マンガ家は儲からない!? 悲痛な声が叫ばれる中、マンガ家が“希望ある”年収を公表!

2014.06.17

押川雲太郎公式ブログ「押川雲太郎の万事いいかげん」より。

 憧れの職業のひとつであるマンガ家。だが、最近マンガ家の悲しみの声が相次いでいる。先日、コミカライズ版『新世界より』(講談社)の作者・及川徹が、原稿料だけでは赤字なので値上げ交渉をしたところ、拒否されてしまったという事例(参照)もあったが、その後、及川徹は自身のTwitterの当該ツイートを削除し、連載開始前にお金のことは話し合いをすることになったと報告した。また、担当編集者とは喧嘩をした後も打ち上げで談笑するほど仲が良いので心配ないということや、某出版社で新作を執筆するかもしれないとも知らせていた。

 それに続いて、6月13日にも『デスペナ』(講談社)の原作者・押川雲太郎が自身のブログで『デスペナ』の打ち切りを報告し、「今の出版界はかなり厳しい状況にある」と綴った。そして、マンガ雑誌は雑誌だけでも利益が出ていた時代があったが、今は雑誌自体の売り上げはほとんど赤字で、単行本で利益を得ていることに言及。また、打ち切り作品は、掲載誌上での人気ではなく単行本の売れ行きで決められていくとし、『「デスペナ」は1巻の売り行きが悪くその時点でほとんど連載中止が決定した』ということも明かした。

 押川もブログの最後に「それにしても、こういうさびしい記事ばっかりだね…」と言うとおり、前出・及川徹の“原稿料だけでは赤字”の件、押川の“単行本の売り上げで打ち切り作品が決まる”という話が相次いで話題になった。

 一方、そんな暗い雰囲気を打開するかのように、『ゆりてつ 私立百合ヶ咲女子高鉄道部』(小学館)の作者・松山せいじが6月15日にTwitterでマンガ家の給料事情を公表し、マンガ家志望の者たちに希望を与えたことが話題になっている。「僕はプロに成れました。まだなんとかプロの世界に生き残ってます。仕事の多い年は普通に3000万4000万の売り上げもありました」とツイートすると、平成20年度の確定申告書の写真をアップした。収入の欄にはなんと約4200万の数字が。この年収は、携帯マンガが人気絶頂期だった当時に「ケータイ★マンガ王国」で青年向けラブコメマンガの『ぶっ☆かけ』を連載していたことが理由だと語っているが、ほかにも翌年の税金で苦労したことも明かしている。また、「たくさん仕事をやれば(年収)1000万くらいはいけるんじゃないかと思います」とした。

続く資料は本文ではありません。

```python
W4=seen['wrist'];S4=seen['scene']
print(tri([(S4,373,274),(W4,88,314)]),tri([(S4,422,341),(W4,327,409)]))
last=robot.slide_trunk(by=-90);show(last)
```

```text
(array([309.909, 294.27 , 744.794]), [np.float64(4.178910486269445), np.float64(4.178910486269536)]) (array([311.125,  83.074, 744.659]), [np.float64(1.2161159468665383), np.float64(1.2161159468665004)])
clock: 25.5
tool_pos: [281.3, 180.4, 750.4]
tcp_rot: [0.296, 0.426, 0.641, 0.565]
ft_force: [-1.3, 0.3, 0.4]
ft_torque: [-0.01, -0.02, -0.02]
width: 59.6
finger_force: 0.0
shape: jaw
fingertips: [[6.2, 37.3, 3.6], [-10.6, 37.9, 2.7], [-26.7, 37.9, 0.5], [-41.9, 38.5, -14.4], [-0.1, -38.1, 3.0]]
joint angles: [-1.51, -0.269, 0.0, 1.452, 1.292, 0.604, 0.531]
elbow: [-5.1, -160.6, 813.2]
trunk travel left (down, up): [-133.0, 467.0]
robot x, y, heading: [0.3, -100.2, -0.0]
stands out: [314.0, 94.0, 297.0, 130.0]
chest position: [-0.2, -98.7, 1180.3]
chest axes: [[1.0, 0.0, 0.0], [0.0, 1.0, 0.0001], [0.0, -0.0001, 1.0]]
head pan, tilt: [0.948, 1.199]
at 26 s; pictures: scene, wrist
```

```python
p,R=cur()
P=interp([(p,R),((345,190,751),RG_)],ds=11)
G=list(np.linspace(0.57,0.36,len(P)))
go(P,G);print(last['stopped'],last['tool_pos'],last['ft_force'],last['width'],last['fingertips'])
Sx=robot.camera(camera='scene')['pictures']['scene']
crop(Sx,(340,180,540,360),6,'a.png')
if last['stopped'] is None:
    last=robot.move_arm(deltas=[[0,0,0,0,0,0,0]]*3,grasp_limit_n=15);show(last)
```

「最近漫画家さんの貧乏自慢が多く夢が無いみたいな風潮なので」と松山も言うとおり、最近マンガ家の暗いニュースが続いたが、この夢のような数字に少なからず、希望を持った者も多いようだ。“出版不況”といわれる中、『進撃の巨人』など、爆発的なヒットをする作品もあるし、松山せいじのように、雑誌や単行本以外のフィールドで稼いでいるマンガ家もいる。Webコミックでも収益が得られるようになるなど、時代とともにマンガ家の生き残り方も変化しているといえるだろう。マンガ業界のビジネスモデルの変化と合わせて注視していきたい。